Soy una chica de ciudad y tengo un contacto ambivalente con la naturaleza. Pandemia de por medio decidimos pasar las vacaciones en una quinta a unos 80 km. de la ciudad. Esta vez no viajaríamos, como hacemos cada año, y no recogería material sobre viajes para escribir notas.  Para mí las vacaciones siempre fueron cosa seria, todo un trabajo, pero esta vez la idea era descansar sin tentaciones, sin salir a hacer paseos interminables ni armar agendas con decenas de lugares para visitar. 

Unos días antes, mientras el calor calcinaba mi departamento, a pura neurosis citadina separé diez libros que tenía pendientes, un verdadero acto de fe. De los diez libros leí una novela corta y espeluznante de Mathew Weiner -el autor de la serie Mad Men-, un librito diminuto con muchas ilustraciones en el que Paul Auster cuenta la historia de su máquina de escribir,  y el hermoso y recomendable libro de columnas de Juan Forn que se llama Yo recordaré por ustedes.  

Es decir, que de los diez libros sólo llegué a leer tres, uno de ellos no más largo que un artículo de revista. Tampoco se cumplió mi proyecto de recuperar tantas noches de insomnio ciudadano con largas siestas, apenas pude cabecear o dormitar unos minutos entre  renglón y renglón.

La primera semana sí logré una desintoxicación tecnológica espontánea: dejé el hábito de chequear el celular, prender la computadora, mirar televisión y encender la radio a cada rato. Me despertaba tranquila, miraba los árboles, chequeaba cada tanto el celular y me daba cuenta de lo mal que vivimos en las ciudades, de la neurosis, de la falta de contacto con la naturaleza, de la toxicidad de la conexión permanente.  “La verdadera vida está en otra parte”, me repetía, y empecé a hacer planes para dejar la ciudad. 

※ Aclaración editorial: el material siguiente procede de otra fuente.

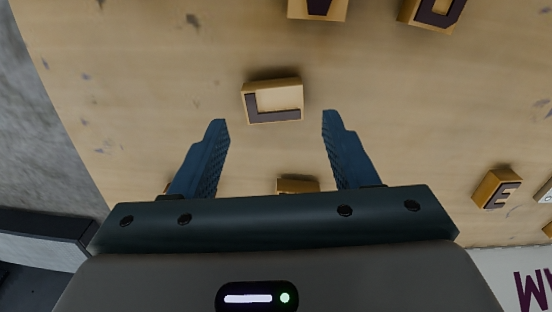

Pero a esta mirada idílica se contraponía la otra, ¿cuánto podemos lidiar los porteños con la naturaleza? A la hora de empacar no faltaron el protector solar, repelente para mosquitos, un poderoso insecticida, todos artículos que garantizan una  barrera de protección contra tanta naturaleza desatada.  

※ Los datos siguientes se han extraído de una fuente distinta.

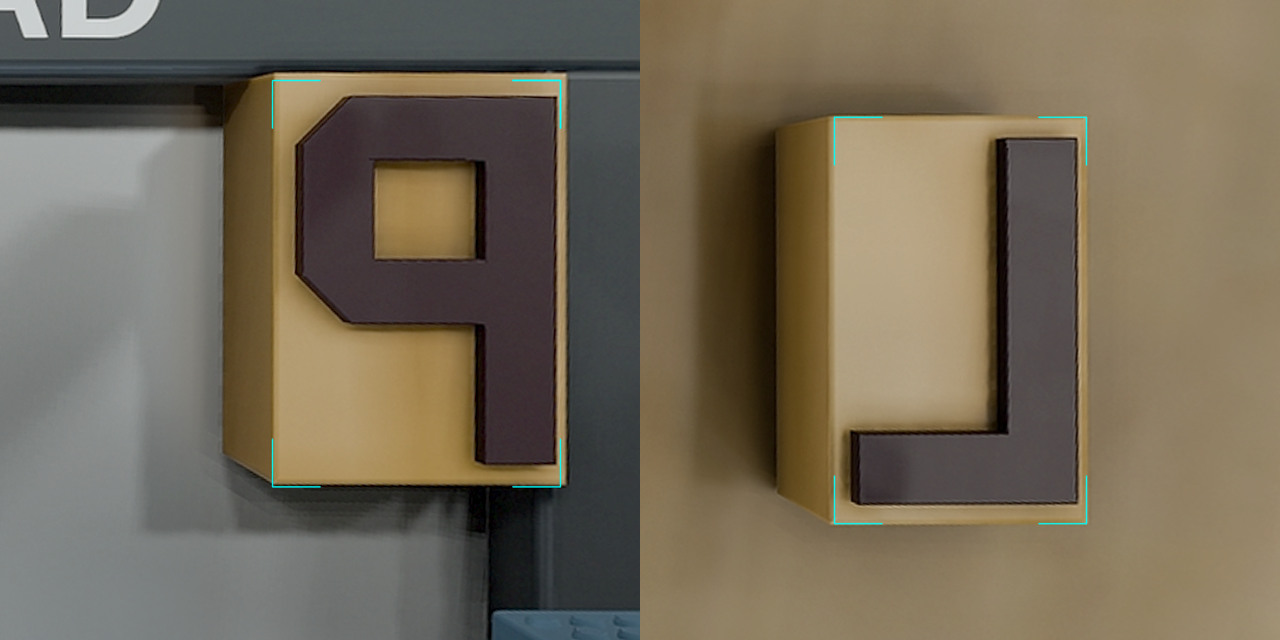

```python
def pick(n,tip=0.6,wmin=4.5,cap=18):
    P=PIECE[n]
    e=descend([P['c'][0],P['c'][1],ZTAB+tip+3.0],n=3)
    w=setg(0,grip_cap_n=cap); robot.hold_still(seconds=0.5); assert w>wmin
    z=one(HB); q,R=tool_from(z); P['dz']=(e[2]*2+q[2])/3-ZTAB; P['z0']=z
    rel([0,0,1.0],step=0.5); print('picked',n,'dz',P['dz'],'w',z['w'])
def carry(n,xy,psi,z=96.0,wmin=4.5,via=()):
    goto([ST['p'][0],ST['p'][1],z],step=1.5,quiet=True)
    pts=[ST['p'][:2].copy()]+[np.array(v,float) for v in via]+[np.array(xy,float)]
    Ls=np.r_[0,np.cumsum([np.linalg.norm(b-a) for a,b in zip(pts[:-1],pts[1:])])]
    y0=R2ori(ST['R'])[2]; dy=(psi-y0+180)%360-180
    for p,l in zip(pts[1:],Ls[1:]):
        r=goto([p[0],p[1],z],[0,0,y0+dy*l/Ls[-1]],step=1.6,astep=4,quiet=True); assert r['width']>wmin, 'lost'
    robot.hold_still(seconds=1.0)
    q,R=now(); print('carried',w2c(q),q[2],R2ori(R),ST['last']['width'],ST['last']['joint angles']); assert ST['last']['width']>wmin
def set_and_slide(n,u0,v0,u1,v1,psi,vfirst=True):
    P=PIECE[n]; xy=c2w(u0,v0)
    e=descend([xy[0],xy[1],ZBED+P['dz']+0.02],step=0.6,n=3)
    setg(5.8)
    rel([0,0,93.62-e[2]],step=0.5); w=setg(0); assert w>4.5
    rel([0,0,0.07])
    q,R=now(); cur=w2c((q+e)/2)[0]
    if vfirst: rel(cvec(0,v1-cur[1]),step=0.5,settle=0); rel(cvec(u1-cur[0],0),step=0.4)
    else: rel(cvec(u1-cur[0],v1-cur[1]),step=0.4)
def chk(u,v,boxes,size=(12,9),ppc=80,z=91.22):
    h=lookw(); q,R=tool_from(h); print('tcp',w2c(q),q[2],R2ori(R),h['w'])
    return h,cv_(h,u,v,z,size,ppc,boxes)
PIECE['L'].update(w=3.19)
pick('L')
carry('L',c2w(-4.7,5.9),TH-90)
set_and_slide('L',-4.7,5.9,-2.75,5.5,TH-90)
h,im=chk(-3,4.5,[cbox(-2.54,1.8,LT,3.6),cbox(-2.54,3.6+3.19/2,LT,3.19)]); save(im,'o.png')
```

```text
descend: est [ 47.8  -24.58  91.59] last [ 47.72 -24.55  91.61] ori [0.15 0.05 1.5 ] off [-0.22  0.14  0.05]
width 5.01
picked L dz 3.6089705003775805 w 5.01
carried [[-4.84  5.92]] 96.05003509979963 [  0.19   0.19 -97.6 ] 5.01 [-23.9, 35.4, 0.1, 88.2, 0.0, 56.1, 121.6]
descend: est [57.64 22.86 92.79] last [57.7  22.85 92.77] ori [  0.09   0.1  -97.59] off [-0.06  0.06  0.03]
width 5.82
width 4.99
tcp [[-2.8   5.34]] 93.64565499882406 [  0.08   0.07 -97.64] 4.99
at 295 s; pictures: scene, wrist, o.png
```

El primer día todo era maravilloso: los árboles que se balanceaban en el jardín, la brisa, el agua, las reposeras, el sillón, el libro. Hasta que aparecieron las hormigas y se convirtieron en obsesión, una lucha sin cuartel en la que atacamos con insecticidas, vinagre, agua hirviendo -como en las invasiones inglesas- que por supuesto terminaron ganando ellas,  obligándonos a guardar las facturas en la heladera. Detrás de las hormigas vinieron moscas, cascarudos, avispitas, arañitas (todo en diminutivo porque eran pequeñas y hasta casi domesticables), insectos que forman parte de esa naturaleza que venimos a buscar y que combatimos tenazmente con tabletas, aerosoles y a golpes de toallón.

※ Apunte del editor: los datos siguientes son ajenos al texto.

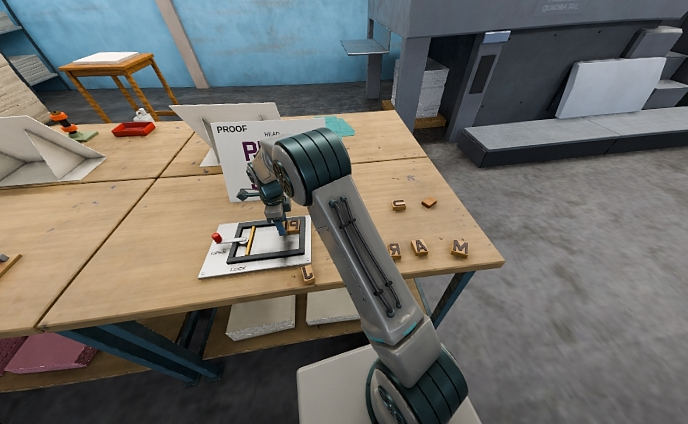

Porque los que venimos de la ciudad nos envalentonamos con vecinos, comerciantes, funcionarios, pero a la hora de confrontar fuera de la especie humana, cualquier insecto o pequeña alimaña es capaz de vencernos.  La naturaleza, aún domesticada, pone en evidencia nuestra íntima cobardía. Entonces llega la hora de mirar a las hormigas de frente, amigarnos con ese pedacito de tierra, relajar la vista en el verde, ver esa gracia que adquiere el cuerpo cuando se mueve bajo el agua,  y entonces sí, cuando no lo esperábamos y a pesar de nosotros mismos, nos relajamos y confirmamos: la verdadera vida siempre está en otra parte.